One thing I noted was that Dr.
Beth Darnall was often attributed as an originator and/or perpetuator of the
term, as she was providing a great deal of public education on why it was
important to address this issue. Wanting to learn more about this, I wrote to
her, seeking to understand the many questions surrounding the term ‘pain
catastrophizing.’
I inquired
if she was the creator (she was not), what the term meant to her, and why she
thought it had become so offensive to patients. Dr.

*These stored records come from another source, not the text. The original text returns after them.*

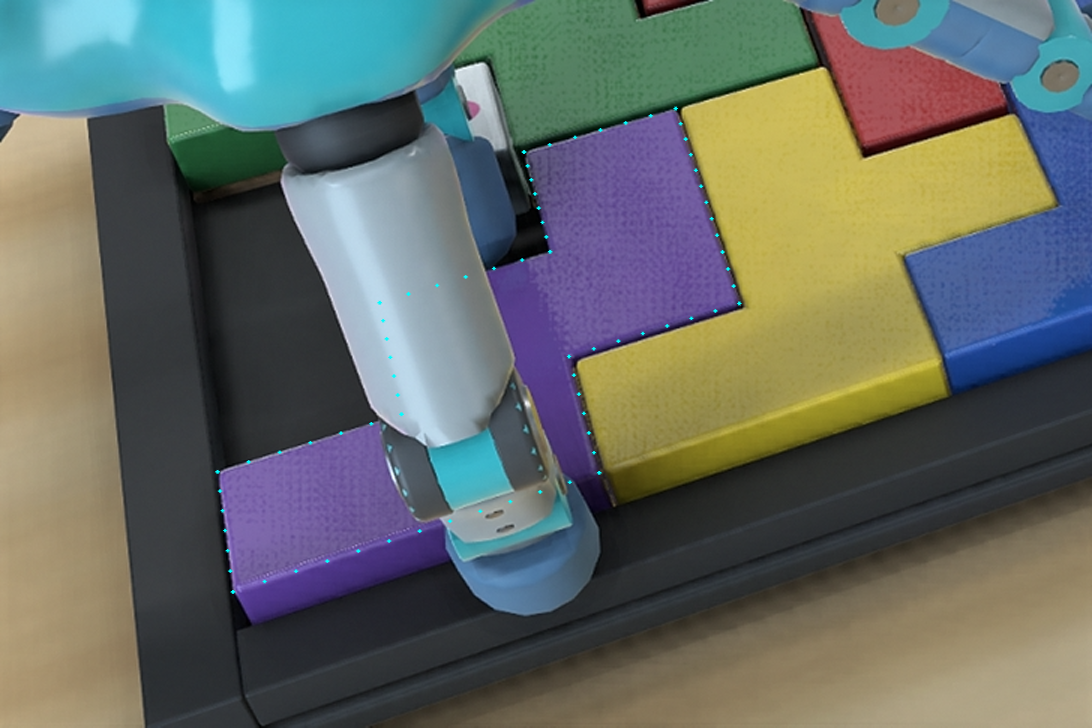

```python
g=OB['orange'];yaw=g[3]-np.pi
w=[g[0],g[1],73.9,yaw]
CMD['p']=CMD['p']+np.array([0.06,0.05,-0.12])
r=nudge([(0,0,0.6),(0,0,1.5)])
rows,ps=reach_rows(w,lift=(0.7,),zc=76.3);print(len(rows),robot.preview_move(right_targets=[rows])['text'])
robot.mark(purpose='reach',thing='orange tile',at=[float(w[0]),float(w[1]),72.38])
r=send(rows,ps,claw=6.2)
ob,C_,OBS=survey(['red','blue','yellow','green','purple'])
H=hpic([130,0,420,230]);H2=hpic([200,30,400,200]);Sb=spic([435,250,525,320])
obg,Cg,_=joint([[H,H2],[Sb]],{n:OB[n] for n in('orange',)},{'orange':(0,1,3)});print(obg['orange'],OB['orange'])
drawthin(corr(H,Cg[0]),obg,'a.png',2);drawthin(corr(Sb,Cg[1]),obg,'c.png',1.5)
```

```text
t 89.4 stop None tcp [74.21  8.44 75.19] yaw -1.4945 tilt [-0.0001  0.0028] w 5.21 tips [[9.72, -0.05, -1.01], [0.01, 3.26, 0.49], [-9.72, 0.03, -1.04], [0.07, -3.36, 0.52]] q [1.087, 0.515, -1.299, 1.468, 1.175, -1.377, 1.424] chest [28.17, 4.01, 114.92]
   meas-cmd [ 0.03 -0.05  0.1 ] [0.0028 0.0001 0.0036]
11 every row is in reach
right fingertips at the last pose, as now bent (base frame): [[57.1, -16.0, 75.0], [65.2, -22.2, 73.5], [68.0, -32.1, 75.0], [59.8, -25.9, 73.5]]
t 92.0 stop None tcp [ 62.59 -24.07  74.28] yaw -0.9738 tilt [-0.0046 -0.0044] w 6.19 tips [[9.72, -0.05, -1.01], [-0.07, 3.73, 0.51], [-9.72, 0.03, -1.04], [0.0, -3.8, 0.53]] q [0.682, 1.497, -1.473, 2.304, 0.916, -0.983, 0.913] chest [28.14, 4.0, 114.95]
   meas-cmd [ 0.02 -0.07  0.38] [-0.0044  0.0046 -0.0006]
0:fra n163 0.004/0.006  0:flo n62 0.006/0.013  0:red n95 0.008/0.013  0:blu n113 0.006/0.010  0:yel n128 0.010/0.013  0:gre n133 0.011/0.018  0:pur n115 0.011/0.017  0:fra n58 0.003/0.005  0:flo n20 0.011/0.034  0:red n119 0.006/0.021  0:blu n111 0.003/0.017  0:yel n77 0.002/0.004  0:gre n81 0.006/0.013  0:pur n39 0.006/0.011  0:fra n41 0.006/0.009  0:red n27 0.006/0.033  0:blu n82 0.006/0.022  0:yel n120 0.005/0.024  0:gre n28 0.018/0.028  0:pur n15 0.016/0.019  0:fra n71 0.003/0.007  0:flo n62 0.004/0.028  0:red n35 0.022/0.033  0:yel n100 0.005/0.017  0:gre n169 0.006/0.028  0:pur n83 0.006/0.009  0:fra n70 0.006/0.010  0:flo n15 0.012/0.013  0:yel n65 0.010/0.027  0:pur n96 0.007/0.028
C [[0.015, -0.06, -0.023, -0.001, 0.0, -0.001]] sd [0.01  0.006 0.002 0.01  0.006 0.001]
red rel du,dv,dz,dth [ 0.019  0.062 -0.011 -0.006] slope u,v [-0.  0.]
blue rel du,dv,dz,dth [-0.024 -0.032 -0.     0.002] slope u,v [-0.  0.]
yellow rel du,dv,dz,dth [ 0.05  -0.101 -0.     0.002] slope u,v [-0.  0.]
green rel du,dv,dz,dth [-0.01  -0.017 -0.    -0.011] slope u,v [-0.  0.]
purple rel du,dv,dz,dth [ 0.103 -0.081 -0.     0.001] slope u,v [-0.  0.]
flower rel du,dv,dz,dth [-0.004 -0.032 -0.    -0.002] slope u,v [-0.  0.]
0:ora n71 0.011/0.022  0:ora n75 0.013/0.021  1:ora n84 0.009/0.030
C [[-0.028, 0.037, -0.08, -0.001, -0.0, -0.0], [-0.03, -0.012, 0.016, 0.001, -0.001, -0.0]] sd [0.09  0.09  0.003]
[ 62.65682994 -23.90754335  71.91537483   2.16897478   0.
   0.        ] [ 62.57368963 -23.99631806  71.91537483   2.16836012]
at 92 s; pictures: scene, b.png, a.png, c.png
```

Darnall responded graciously with a multiple-page letter, explained the science
behind the terminology and attached multiple references for me to review. I
asked her if I could take 30 days to read it through and get back to her, which
I did.
In so doing,
I developed an understanding of the terminology, which had been taken from
early work in cognitive psychology. Albert Ellis originally developed what came
to be known as Rational-Emotive Therapy (RET), based on the assumption that
psychosocial disorders, such as anxiety, were caused by irrational or faulty
patterns of thinking. It was brought into the field of pain in the 1980s. Then,
in 1995, Sullivan brought it forward further with the publication of the Pain
Catastrophizing Scale (PCS). I learned that the phrase was a “term of art” in
the field of pain psychology.
Further, I
became knowledgeable about the methodology behind its application, informed
regarding the scoring metrics and how they could identify areas in which
patients struggling with severe pain could potentially be helped. The ideal,
initially, was that a trained and effective pain psychologist could assist in
reducing the intrusiveness of pain if the numerals scored high enough on the
PCS scale to warrant intervention.
However, with the opioid reductionism that
began in 2016 and the shift towards the psychologizing of pain, we began to see
patients told that they did not really need pain
treatment, and often their pain was dismissed as “catastrophizing.” This
“weaponization” of the term became a significant harm, one which I observed in
multiple situations in patients with whom I was assisting.
Frustration
with the term grew to an overwhelming chorus across social media platforms, and
Dr. Darnall and I discussed it many times. She
understood that the term was experienced by some patients as ascribing blame
and judgment. As a psychologist, she had a keen awareness of the stigma
patients experience around pain (e.g., it’s invisible, often not believed), and
with patients being referred to psychology for treatment, they were often left
feeling as though the message was “their pain isn’t real” or “it’s purely
psychological.” The term ‘pain catastrophizing’ became an additional layer of
stigma for some people.
There has
been an argument that the term was never intended to be used with patients
directly, but regardless, it has been. Furthermore, with pain catastrophizing
research gaining greater attention in the media – and with Dr.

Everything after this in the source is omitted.